Vishwa Mohan Bhatt plays the Mohan Veena, an acoustic slide guitar he adapted to play Hindustani classical music by adding more than a dozen drone and sympathetic strings. Like his former teacher, Ravi Shankar, the 52-year-old musician from Jaipur has elevated his visibility in the West by playing in cross-cultural settings; he won a Grammy for A Meeting by the River (Water Lily Acoustics, 1993), a collaboration with Ry Cooder. But his voluptuously contoured notes and his phenomenal command of dynamics are best appreciated on more traditional material.
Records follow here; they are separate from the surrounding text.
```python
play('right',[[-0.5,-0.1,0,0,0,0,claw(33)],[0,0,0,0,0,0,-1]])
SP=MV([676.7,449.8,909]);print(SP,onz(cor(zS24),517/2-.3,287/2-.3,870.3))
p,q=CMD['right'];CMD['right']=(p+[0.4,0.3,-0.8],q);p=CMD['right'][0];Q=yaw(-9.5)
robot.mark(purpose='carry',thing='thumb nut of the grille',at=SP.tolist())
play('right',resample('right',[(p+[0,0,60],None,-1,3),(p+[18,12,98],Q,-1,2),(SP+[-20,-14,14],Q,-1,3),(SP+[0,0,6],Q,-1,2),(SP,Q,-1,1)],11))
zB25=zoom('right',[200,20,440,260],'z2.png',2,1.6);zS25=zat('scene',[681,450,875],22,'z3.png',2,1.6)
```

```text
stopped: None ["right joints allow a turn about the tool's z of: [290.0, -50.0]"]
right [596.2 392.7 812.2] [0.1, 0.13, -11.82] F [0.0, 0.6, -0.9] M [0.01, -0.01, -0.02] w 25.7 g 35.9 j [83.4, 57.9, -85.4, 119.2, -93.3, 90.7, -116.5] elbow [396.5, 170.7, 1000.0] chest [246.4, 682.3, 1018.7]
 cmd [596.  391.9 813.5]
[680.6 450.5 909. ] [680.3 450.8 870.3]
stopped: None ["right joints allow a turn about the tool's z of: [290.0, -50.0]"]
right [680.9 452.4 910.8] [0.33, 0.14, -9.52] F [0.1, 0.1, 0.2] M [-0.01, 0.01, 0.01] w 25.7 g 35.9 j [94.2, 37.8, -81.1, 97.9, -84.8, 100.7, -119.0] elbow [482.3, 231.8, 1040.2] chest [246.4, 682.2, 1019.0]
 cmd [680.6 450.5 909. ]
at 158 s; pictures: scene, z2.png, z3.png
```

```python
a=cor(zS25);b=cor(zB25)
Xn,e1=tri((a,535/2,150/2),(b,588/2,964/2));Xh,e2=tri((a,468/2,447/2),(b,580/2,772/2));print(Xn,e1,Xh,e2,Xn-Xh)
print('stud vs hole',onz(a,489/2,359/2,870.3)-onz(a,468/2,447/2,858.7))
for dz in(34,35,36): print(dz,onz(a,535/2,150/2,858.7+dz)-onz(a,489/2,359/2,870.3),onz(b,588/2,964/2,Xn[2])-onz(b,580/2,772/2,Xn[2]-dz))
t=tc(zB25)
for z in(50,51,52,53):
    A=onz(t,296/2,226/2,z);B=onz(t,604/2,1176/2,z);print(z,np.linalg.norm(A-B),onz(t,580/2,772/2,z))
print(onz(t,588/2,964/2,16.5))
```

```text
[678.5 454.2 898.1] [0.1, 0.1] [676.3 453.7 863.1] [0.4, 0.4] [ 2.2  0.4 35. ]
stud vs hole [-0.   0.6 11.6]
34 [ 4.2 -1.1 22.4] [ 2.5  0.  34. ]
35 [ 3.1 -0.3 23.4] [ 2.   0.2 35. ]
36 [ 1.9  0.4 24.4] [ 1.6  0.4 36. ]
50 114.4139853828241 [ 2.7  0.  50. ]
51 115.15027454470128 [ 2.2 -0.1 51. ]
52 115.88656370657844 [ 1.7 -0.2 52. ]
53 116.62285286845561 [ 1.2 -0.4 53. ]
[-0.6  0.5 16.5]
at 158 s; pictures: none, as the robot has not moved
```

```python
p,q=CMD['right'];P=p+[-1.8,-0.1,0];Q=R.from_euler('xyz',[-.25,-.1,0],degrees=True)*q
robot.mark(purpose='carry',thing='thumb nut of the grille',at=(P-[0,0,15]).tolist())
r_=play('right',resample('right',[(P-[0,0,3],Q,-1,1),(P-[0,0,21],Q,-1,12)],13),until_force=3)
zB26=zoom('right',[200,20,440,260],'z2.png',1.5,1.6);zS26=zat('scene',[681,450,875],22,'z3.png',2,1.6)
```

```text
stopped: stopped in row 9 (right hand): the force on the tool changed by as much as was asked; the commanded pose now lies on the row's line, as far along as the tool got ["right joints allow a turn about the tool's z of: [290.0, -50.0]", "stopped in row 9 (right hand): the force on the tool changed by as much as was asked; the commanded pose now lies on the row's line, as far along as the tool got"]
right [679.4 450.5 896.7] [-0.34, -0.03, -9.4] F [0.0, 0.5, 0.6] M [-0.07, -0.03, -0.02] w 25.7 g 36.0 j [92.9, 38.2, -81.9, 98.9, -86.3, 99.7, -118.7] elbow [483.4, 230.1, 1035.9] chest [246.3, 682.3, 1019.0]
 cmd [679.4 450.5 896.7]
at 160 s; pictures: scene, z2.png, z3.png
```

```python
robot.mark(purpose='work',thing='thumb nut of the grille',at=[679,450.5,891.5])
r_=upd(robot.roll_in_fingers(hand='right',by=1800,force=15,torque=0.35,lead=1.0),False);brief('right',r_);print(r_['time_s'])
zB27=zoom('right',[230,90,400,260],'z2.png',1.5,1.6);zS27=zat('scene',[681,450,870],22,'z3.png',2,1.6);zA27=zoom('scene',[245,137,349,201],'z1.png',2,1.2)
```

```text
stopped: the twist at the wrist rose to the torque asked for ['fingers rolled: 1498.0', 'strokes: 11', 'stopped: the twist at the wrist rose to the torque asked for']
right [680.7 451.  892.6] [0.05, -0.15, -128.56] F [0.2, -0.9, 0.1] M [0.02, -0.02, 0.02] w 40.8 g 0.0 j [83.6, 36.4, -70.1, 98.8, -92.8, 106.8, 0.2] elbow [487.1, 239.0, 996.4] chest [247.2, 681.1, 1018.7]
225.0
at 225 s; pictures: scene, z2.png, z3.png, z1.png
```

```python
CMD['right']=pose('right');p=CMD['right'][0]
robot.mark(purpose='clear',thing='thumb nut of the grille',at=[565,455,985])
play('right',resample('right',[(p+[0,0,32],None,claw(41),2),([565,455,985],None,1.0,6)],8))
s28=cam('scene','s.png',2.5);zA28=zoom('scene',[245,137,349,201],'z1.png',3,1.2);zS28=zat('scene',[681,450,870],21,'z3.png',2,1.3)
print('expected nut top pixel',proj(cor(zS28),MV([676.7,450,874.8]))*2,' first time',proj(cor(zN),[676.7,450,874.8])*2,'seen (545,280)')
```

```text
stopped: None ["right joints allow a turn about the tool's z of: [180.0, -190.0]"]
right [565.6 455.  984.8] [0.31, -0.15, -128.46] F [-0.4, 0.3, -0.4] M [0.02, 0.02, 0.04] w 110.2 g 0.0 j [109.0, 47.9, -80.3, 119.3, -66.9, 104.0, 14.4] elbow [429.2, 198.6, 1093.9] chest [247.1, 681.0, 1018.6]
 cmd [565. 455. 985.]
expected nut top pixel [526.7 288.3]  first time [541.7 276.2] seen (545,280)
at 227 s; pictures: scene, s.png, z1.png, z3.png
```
Kushal Das, who hails from Calcutta and is seven years Bhatt’s junior, actively cultivated eclecticism by studying with several different voice and sitar teachers. Until recently he performed only on sitar; his version of “Raga Malkauns,” from his new album on the local label Sumani Music, Shringaar, reveals a light touch and a flair for patient, clearheaded thematic development. But five years ago he began playing the surbahar, which looks like an oversize sitar and projects a deeper, more resonant sound. His first recording with the instrument is Raga Marwa (Ocora), which plumbs the surbahar’s low end to create slow, deliciously woozy phrases, then builds to a fleet and graceful climax. Das will bring both instruments to this concert, which is his North American debut on surbahar.
Bhatt and Das will be accompanied respectively by Subhen Chatterjee and Abhijit Bannerjee on tabla. Sat 4/23, 6 PM, International House, University of Chicago, 1414 E. 59th, 708-798-2025, 847-942-2620, or www.ashanet.org/notesofhope, $20-$50, $12 for students.